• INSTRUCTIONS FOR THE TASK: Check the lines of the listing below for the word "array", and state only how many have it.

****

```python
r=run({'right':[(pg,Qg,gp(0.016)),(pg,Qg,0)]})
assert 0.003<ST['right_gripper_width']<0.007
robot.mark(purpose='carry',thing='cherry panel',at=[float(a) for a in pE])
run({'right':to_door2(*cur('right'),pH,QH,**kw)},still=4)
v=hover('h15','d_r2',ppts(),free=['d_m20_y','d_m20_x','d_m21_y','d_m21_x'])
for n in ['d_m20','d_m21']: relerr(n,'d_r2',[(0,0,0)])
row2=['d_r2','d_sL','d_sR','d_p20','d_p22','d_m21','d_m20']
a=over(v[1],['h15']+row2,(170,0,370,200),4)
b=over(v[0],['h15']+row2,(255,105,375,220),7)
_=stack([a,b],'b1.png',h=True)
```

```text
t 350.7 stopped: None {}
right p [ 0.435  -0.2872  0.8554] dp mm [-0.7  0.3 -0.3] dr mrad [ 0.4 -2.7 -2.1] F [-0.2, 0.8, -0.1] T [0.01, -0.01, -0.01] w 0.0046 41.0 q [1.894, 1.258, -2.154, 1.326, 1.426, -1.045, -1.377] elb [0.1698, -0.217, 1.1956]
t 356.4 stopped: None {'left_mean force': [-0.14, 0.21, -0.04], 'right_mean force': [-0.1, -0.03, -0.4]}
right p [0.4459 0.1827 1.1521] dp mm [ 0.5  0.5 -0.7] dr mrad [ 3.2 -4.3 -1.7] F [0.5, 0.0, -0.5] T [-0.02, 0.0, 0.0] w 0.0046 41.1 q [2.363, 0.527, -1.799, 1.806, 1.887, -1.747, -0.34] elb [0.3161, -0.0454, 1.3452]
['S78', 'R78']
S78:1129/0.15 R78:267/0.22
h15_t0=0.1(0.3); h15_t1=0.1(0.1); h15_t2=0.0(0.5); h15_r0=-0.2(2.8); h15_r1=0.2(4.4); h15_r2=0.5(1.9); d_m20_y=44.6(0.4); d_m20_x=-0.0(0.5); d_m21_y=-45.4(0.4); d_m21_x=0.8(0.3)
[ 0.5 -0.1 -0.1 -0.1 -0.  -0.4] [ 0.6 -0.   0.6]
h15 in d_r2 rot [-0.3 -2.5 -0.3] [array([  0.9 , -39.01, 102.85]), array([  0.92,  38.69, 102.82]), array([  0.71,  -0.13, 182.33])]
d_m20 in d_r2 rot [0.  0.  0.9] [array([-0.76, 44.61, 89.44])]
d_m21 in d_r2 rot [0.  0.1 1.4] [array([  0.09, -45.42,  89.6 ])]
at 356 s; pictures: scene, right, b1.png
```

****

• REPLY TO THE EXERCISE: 3